A consolidation is a combination of two or more companies into a new company. In this form of merger, all the existing companies, which combine, go into liquidation and form a new company with a different entity. The entity of consolidating corporations is lost and their assets and liabilities are taken over by the new corporation or company.


The assets of old concerns are sold to the new concern and their management and control also passes into the hands of the new concern. Suppose, there are two companies called A Ltd. and B. Ltd; and they merge together to form a new company called AB Ltd. or C Ltd; it is a case of consolidation.

The term ‘consolidation’ is also, sometimes used as ‘amalgamation.’ However, a merger through absorption may be distinguished from a merger through consolidation. One concern acquires the business of another concern without forming a new company in the case of an absorption whereas a new concern is formed by the union of two or more concerns in case of consolidation.

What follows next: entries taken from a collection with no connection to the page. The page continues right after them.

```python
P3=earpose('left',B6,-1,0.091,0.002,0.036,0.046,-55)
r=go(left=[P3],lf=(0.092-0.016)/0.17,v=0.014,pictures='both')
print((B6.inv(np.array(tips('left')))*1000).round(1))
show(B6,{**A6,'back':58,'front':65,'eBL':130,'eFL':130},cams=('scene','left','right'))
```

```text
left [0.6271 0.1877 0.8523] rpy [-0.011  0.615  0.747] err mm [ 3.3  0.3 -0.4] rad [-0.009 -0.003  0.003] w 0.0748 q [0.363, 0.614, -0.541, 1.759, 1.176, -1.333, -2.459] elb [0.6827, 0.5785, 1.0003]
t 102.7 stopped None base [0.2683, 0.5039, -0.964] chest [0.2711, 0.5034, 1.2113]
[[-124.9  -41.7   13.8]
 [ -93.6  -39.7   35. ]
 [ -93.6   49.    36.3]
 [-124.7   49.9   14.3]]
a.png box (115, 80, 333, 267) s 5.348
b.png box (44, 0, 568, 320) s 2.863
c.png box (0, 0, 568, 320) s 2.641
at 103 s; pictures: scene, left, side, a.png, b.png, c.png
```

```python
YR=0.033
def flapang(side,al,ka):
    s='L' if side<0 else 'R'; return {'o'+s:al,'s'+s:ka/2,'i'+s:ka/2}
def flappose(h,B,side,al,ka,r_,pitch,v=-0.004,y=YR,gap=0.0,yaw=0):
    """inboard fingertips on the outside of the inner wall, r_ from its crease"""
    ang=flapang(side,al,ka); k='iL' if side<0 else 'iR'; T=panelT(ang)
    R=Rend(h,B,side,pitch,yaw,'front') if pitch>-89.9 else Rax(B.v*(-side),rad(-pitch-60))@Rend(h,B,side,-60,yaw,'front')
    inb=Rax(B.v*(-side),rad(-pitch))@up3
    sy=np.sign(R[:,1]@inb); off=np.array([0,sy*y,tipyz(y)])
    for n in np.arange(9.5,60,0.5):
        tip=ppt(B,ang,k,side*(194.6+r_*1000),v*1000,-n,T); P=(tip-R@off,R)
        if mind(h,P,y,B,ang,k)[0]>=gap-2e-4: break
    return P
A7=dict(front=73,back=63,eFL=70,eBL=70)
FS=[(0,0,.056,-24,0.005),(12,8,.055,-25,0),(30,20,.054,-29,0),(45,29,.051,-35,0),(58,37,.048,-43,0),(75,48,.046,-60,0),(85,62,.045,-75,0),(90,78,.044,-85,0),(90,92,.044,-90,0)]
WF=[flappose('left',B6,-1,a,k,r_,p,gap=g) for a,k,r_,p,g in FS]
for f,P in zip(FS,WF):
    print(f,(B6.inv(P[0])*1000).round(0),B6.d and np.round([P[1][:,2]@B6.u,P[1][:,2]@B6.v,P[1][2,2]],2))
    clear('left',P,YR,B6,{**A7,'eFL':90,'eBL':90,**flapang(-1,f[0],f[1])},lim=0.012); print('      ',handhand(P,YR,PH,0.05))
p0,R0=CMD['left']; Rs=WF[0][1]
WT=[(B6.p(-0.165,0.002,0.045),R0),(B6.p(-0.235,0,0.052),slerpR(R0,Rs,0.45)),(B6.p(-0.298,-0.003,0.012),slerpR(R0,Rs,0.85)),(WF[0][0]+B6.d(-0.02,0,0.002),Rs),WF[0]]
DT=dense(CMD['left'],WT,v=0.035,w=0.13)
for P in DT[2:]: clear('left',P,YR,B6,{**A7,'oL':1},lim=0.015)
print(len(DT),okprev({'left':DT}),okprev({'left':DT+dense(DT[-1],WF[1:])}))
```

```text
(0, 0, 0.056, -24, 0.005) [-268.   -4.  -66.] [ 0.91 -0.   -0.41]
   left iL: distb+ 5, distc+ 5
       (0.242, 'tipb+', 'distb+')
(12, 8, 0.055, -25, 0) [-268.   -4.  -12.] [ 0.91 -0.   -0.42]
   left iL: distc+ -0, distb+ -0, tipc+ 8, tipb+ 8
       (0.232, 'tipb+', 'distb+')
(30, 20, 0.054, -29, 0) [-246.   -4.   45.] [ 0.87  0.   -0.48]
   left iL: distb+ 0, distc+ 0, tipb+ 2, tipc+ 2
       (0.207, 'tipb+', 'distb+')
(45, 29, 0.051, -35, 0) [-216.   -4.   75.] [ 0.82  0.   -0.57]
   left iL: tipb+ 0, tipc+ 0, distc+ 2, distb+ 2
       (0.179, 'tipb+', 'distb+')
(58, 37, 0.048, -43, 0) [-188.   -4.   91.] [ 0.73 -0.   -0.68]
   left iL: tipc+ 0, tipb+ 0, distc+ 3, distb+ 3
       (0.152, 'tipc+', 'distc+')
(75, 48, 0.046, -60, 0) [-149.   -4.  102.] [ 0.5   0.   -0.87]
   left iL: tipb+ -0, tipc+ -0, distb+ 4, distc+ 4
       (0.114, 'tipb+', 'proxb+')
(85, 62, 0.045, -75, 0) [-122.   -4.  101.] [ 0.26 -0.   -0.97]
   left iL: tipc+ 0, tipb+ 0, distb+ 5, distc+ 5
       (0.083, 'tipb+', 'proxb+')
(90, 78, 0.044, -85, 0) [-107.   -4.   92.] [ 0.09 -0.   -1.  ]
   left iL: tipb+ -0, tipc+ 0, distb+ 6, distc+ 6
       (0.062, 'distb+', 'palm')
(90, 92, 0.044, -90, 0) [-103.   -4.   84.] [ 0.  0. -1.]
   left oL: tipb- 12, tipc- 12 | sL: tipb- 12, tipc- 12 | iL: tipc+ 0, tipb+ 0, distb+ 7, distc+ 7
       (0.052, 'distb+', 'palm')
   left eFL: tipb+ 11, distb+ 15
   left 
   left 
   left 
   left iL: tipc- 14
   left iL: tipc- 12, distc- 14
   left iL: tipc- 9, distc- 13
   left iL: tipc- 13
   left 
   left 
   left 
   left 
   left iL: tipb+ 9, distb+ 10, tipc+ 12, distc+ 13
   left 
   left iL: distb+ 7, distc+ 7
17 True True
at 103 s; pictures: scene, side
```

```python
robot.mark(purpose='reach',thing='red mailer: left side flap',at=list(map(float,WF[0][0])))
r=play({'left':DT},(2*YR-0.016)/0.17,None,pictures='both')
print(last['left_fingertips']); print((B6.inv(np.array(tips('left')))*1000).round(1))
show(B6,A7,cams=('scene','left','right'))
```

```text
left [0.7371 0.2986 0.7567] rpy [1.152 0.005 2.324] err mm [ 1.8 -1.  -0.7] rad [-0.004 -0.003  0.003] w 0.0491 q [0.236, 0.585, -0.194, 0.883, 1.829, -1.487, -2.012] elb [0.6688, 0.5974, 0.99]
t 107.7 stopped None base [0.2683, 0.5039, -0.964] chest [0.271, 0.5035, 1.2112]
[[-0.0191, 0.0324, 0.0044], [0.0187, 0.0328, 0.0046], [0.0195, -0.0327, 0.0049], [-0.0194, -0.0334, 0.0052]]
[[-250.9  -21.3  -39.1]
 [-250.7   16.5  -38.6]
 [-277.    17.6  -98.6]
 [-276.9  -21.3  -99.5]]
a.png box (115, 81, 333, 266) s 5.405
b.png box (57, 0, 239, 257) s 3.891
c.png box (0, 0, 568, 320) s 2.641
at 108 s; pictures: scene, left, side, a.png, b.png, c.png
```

Consolidation, generally, takes place between two equal-size concerns and the size of concerns considerably differs in case of a merger through absorption. Generally a small concern is merged with a big concern. Though both the terms are used interchangeably. The methods and problems of financing mergers through absorption and consolidations are also similar.

(b) Acquisition and Take-Over:

An essential feature of merger through absorption as well as consolidation is the combination of the companies. The acquiring company takes over the ownership of one or more other companies and combines their operations. However, an acquisition does not involve combination of companies. It is simply an act of acquiring control over management of other companies.

The control over management of another company can be acquired through either a ‘friendly take-over’ or through ‘forced’ or ‘unwilling acquisition’. When a company takes-over the control of another company through mutual agreement, it is called acquisition or friendly take- over.


On the other hand, if the control is acquired through unwilling acquisition, i.e., when the take-over is opposed by the ‘target’ company it is known as hostile take -over.

(c) Holding Companies:

The other form of partial consolidation is a holding company which generally arises out of lust for power. A holding company is a form of business organisation which is created for the purpose of combining industrial units by owning a controlling amount of their share capital.

Legally, a holding company is one which holds directly or through a nominee, a majority of the voting shares in the subsidiary company or possesses the power to nominate the majority of the directors.

A holding company may have a number of subsidiary companies or subsidiary company may be a holding company of another company or companies. The subsidiary of a subsidiary company is also a subsidiary company of the holding company, although a subsidiary company has a separate legal entity but for all practical purposes subsidiaries are under the effective control of a holding company.